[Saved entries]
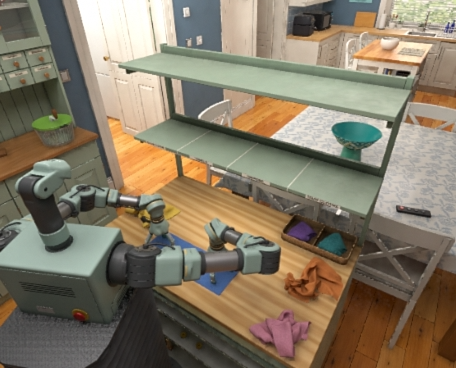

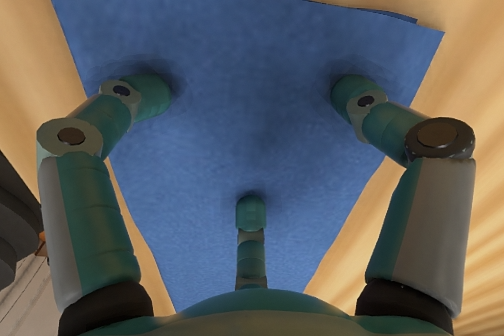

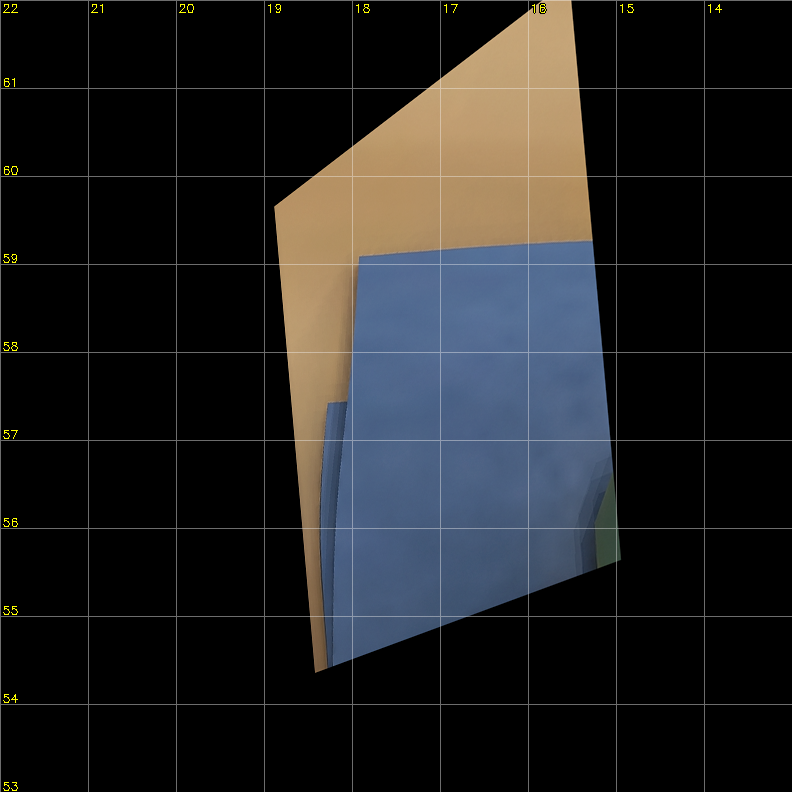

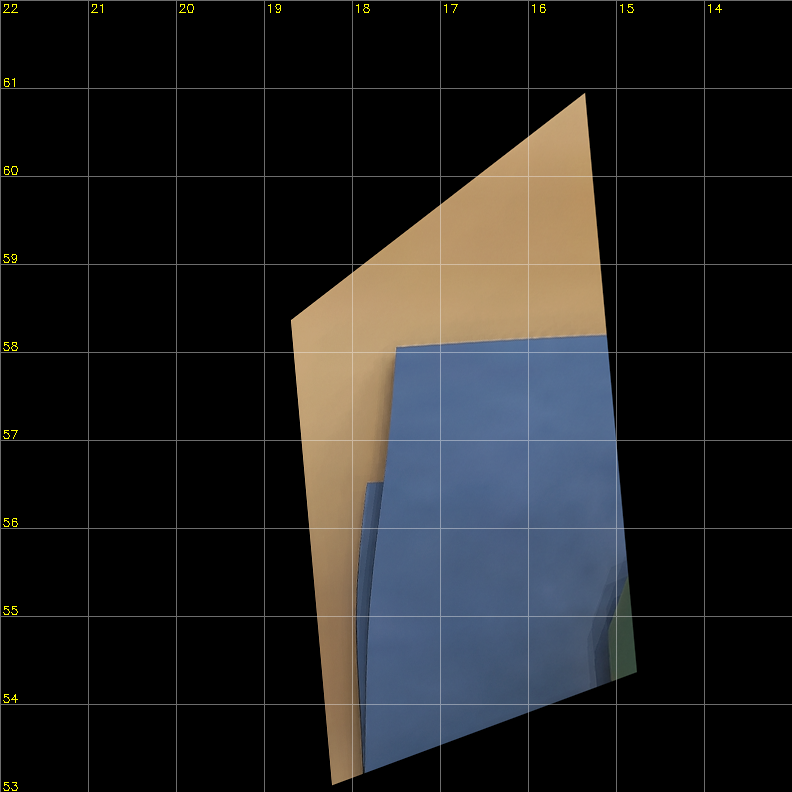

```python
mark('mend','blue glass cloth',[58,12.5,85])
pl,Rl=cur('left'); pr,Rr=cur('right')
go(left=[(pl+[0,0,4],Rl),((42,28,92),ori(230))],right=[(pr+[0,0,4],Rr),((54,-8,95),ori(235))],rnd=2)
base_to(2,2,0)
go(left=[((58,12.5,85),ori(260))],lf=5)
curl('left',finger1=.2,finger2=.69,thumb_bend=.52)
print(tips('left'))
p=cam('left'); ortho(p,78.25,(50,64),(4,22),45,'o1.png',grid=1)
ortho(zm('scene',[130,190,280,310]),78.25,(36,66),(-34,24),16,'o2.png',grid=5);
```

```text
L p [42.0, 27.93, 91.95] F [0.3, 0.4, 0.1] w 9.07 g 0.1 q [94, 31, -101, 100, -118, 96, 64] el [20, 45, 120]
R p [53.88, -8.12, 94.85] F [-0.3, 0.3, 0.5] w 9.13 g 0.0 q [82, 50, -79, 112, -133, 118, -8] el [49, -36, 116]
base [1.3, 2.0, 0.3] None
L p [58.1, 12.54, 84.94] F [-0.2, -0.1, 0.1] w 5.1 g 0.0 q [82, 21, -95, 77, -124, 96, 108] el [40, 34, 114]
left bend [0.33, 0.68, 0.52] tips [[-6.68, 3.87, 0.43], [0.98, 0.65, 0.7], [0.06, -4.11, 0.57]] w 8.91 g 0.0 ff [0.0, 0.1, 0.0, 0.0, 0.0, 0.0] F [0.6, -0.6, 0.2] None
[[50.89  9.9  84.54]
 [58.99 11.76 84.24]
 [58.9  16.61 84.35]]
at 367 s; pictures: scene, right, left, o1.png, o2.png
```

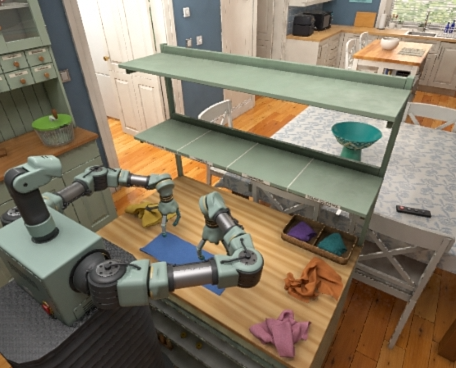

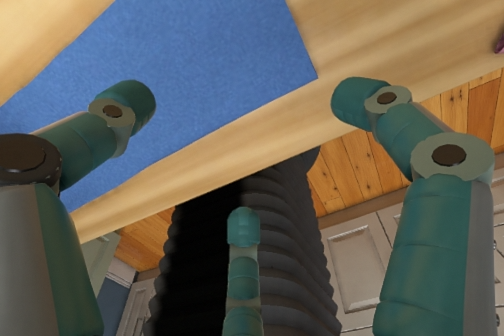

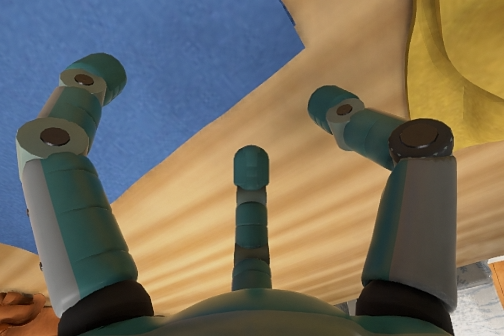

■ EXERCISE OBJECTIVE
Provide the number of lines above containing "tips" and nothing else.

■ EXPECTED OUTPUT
2